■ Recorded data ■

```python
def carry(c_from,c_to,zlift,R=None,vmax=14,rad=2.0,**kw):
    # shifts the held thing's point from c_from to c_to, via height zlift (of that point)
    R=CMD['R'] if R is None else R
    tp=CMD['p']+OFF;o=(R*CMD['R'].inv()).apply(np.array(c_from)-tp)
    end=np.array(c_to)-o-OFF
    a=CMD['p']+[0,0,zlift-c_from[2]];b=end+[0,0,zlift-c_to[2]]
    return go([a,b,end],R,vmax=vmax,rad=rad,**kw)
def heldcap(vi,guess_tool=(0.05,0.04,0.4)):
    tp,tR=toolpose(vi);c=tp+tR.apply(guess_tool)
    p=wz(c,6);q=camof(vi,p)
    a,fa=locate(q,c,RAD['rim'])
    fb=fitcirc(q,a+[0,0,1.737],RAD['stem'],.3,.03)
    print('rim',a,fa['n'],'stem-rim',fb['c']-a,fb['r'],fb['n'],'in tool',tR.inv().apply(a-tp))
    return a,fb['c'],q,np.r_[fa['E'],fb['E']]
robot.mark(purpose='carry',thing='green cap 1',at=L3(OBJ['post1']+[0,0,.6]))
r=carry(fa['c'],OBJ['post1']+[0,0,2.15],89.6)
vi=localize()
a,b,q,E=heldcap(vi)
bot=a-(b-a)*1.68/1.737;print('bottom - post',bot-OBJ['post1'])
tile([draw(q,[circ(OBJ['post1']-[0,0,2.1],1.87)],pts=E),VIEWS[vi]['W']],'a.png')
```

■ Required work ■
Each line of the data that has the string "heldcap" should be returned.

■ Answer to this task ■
def heldcap(vi,guess_tool=(0.05,0.04,0.4)):
a,b,q,E=heldcap(vi)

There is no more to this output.